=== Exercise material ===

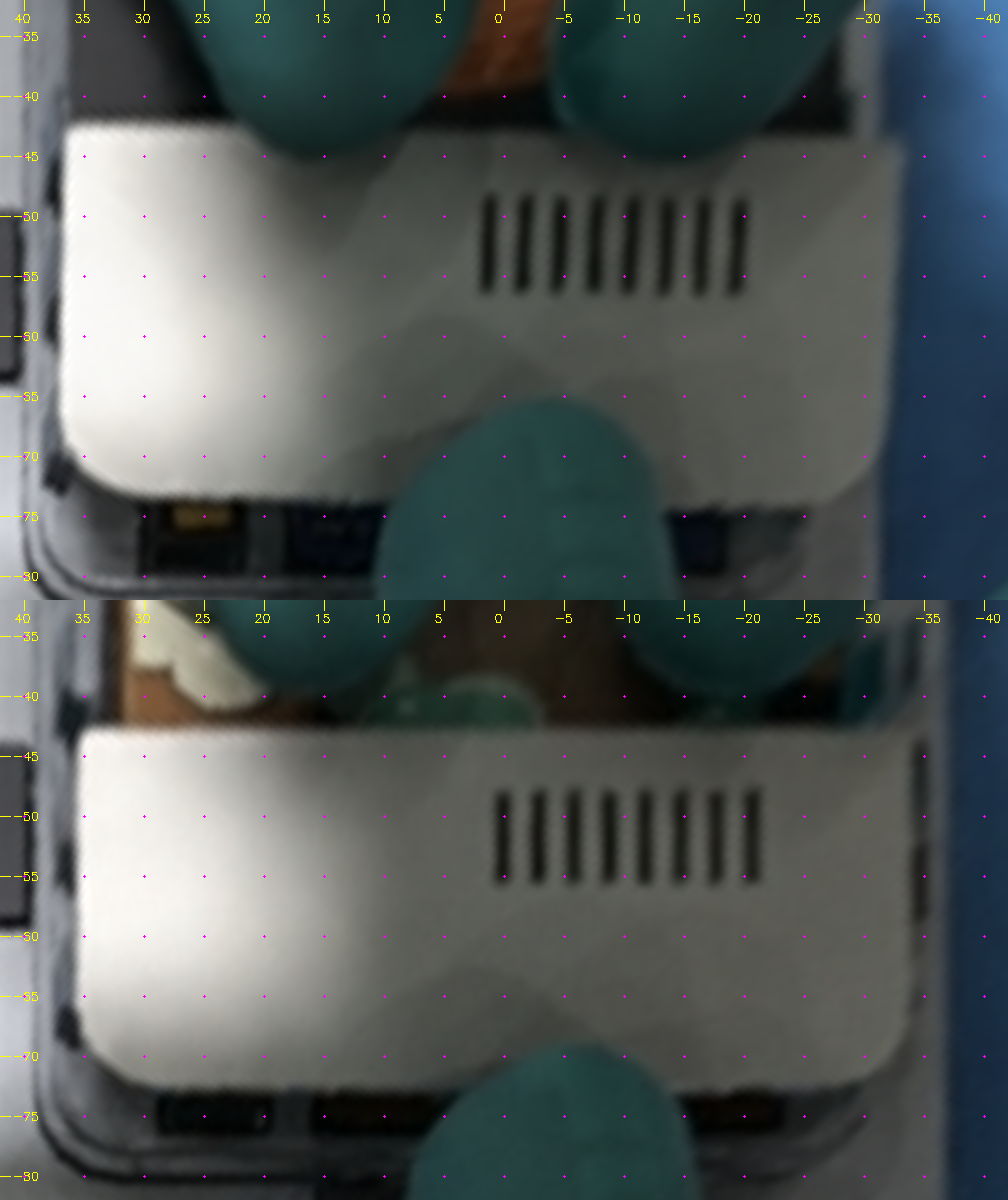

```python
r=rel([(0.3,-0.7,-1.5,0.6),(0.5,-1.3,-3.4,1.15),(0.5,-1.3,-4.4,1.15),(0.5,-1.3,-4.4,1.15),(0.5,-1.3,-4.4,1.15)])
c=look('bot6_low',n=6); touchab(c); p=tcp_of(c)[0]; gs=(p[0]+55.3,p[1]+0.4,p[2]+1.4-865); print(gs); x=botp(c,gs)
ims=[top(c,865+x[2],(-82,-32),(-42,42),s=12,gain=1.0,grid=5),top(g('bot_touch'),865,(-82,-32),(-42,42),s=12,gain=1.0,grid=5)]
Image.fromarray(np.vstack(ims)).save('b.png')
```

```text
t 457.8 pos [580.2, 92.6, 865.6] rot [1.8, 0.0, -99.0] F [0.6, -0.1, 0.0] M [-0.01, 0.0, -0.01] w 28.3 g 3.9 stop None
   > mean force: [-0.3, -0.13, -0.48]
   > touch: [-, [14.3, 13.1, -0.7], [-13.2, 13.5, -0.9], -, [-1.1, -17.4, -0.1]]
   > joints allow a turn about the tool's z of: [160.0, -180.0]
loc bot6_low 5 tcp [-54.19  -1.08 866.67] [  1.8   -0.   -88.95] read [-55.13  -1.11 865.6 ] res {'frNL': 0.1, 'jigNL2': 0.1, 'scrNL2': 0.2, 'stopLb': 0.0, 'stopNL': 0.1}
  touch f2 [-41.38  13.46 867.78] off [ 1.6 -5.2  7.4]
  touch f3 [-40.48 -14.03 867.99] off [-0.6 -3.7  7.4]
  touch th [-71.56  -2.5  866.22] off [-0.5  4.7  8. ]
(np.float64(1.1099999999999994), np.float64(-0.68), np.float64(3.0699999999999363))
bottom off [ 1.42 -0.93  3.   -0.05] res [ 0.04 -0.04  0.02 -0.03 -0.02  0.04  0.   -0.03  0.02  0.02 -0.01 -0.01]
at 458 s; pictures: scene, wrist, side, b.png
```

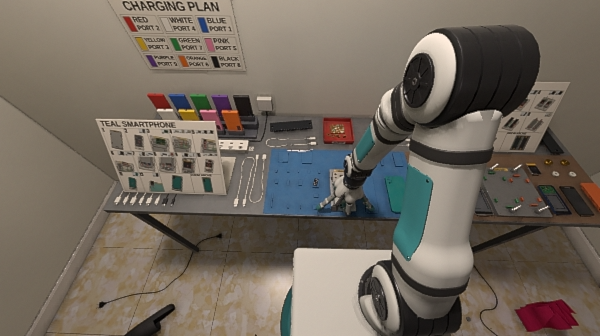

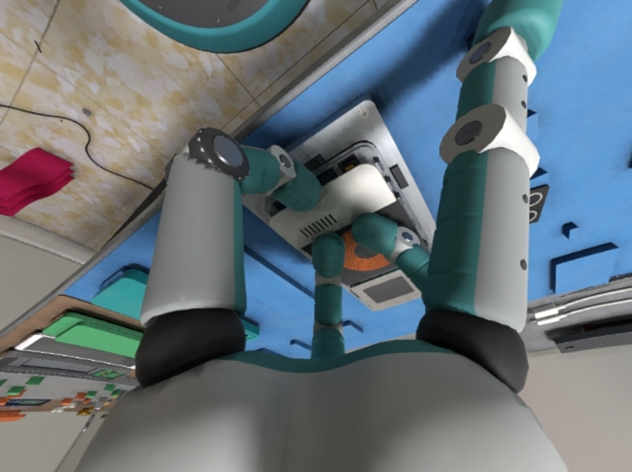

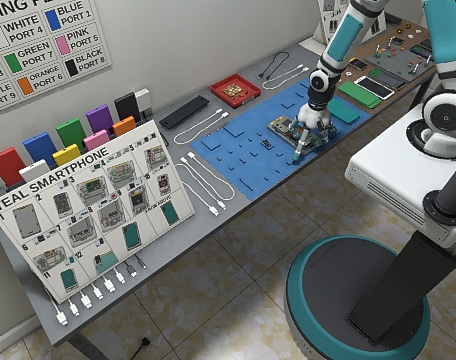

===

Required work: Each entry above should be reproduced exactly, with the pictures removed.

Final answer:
```python
r=rel([(0.3,-0.7,-1.5,0.6),(0.5,-1.3,-3.4,1.15),(0.5,-1.3,-4.4,1.15),(0.5,-1.3,-4.4,1.15),(0.5,-1.3,-4.4,1.15)])
c=look('bot6_low',n=6); touchab(c); p=tcp_of(c)[0]; gs=(p[0]+55.3,p[1]+0.4,p[2]+1.4-865); print(gs); x=botp(c,gs)
ims=[top(c,865+x[2],(-82,-32),(-42,42),s=12,gain=1.0,grid=5),top(g('bot_touch'),865,(-82,-32),(-42,42),s=12,gain=1.0,grid=5)]
Image.fromarray(np.vstack(ims)).save('b.png')
```

```text
t 457.8 pos [580.2, 92.6, 865.6] rot [1.8, 0.0, -99.0] F [0.6, -0.1, 0.0] M [-0.01, 0.0, -0.01] w 28.3 g 3.9 stop None
   > mean force: [-0.3, -0.13, -0.48]
   > touch: [-, [14.3, 13.1, -0.7], [-13.2, 13.5, -0.9], -, [-1.1, -17.4, -0.1]]
   > joints allow a turn about the tool's z of: [160.0, -180.0]
loc bot6_low 5 tcp [-54.19  -1.08 866.67] [  1.8   -0.   -88.95] read [-55.13  -1.11 865.6 ] res {'frNL': 0.1, 'jigNL2': 0.1, 'scrNL2': 0.2, 'stopLb': 0.0, 'stopNL': 0.1}
  touch f2 [-41.38  13.46 867.78] off [ 1.6 -5.2  7.4]
  touch f3 [-40.48 -14.03 867.99] off [-0.6 -3.7  7.4]
  touch th [-71.56  -2.5  866.22] off [-0.5  4.7  8. ]
(np.float64(1.1099999999999994), np.float64(-0.68), np.float64(3.0699999999999363))
bottom off [ 1.42 -0.93  3.   -0.05] res [ 0.04 -0.04  0.02 -0.03 -0.02  0.04  0.   -0.03  0.02  0.02 -0.01 -0.01]
at 458 s; pictures: scene, wrist, side, b.png
```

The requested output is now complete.